In this embodiment, the power module 7
The core 1 around which the primary winding 25 and the secondary winding 27 are wound.
Since the bobbin 24 is installed on the central side 3a of the power module 7, the bobbin 24 has a function as a case of the power module 7.
It is not necessary to separately provide a case for the power module 7, and the ignition device becomes compact. The power module 7 may be installed on either one of the both sides 3b, 3c of the iron core 1, but in this case, a case for protecting the power module 7 may be provided separately.

Further, as shown in FIG. 3, a rectangular recess 41 is provided on the surface of the central side 3a of the iron core portion 1, and the circuit board 9 of the power module 7 is installed in this recess, so that the bobbin can be installed. The gap between 24 and the power module 7 can be reduced, and the ignition device can be made more compact. In FIG. 3, the same parts as those in FIG. 1 are designated by the same reference numerals. The same applies to FIG. 4 described later.

Further, although the iron core portion 1 of the above-mentioned embodiment shows two substantially E-shaped iron cores 3 and 5 arranged with their corresponding three sides facing each other, the present invention is not limited to this. However, as shown in FIG. 4, a substantially C-shaped iron core 5
You may make it arrange | position the edge part of the edge | side of the opening side of 1 and 53, respectively, facing each other.

[0016]

As described above, according to the present invention, since the iron core around which the primary winding and the secondary winding are wound is used as the radiator of the power module, it is not necessary to provide a radiator plate separately, and the ignition is performed. The size and weight of the device can be reduced.

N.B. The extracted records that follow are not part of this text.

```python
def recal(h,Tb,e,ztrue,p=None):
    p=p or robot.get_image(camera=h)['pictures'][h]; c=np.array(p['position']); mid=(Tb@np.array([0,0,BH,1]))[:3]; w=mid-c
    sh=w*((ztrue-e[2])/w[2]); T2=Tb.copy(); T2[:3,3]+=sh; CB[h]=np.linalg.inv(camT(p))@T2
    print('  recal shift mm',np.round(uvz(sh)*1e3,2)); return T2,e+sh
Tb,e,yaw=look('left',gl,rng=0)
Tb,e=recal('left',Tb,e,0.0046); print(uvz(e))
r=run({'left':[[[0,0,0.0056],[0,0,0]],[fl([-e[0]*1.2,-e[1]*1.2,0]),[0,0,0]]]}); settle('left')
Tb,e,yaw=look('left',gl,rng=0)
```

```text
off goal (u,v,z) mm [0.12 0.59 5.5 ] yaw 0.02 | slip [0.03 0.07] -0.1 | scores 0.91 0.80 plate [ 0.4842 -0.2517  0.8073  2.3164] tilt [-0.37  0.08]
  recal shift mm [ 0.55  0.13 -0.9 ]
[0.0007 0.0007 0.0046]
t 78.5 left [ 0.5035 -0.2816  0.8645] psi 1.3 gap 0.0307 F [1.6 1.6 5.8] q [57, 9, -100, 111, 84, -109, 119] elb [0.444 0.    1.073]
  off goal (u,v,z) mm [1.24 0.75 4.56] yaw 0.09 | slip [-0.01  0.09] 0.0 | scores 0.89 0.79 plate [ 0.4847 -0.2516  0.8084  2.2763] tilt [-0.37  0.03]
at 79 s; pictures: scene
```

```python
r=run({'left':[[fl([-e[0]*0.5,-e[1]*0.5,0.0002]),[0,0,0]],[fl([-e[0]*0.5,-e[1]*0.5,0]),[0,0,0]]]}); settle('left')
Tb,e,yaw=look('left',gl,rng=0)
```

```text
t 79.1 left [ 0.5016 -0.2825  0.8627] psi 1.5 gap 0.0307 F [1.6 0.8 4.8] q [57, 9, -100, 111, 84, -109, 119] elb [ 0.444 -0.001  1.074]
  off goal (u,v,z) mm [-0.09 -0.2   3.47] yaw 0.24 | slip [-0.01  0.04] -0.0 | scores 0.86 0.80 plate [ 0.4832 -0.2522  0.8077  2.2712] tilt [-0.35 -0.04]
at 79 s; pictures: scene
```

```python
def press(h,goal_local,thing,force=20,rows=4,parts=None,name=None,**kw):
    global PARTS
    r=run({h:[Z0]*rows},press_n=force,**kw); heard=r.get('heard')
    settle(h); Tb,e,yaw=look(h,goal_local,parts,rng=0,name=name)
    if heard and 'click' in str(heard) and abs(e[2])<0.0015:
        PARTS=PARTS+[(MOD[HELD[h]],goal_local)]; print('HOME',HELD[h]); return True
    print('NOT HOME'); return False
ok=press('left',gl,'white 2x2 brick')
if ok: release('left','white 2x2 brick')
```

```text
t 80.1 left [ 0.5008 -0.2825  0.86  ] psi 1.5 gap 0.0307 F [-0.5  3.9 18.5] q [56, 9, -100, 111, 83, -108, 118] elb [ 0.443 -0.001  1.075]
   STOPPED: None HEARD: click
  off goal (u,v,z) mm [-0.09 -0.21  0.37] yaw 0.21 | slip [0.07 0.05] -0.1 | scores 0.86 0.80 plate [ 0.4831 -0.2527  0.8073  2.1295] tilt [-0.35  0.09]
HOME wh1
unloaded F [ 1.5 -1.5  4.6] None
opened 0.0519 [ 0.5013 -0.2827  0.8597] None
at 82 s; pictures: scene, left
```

[Brief description of drawings]

FIG. 1 is a perspective view of an iron core portion of an ignition coil of an ignition device according to an embodiment of the present invention.

FIG. 2 is a sectional view of an ignition device according to an embodiment of the present invention.

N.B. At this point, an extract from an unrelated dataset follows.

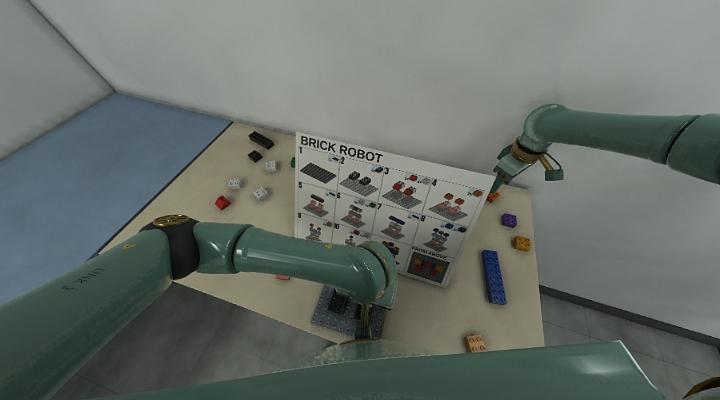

FIG. 3 is a perspective view of an iron core portion of an ignition coil of an ignition device according to another embodiment of the present invention.

FIG. 4 is a perspective view of an iron core portion of an ignition coil of an ignition device according to another embodiment of the present invention.

[Explanation of symbols]

 1 Iron Core 7 Power Module 11 Power Transistor 24 Bobbin 25 Primary Winding 27 Secondary Winding

Claims (4)

[Claims] 1. An iron core around which a primary winding and a secondary winding are wound, and a switching element connected in series to the primary winding, and controlling the supply of current to the primary winding. An ignition system for an internal combustion engine, comprising: a power module that generates a high voltage in the secondary winding, the power module being installed on the iron core, and the iron core serving as a radiator of the power module. apparatus. 2. A bobbin around which a primary winding and a secondary winding are coaxially wound, an iron core inserted in the bobbin, and a switching element connected in series to the primary winding, A power module for controlling a current supply to the primary winding to generate a high voltage in the secondary winding, the power module being installed on the core, and the core being radiated by the power module. An ignition device for an internal combustion engine, which is characterized as a body. 3. The iron core is a closed magnetic circuit type iron core having a void portion inside the bobbin, and the void portion is arranged closer to one end than the central portion of the bobbin. Item 2. An ignition device for an internal combustion engine according to item 2. 4. The ignition device for an internal combustion engine according to claim 1, wherein a recess is provided in the iron core, and the power module is installed in the recess.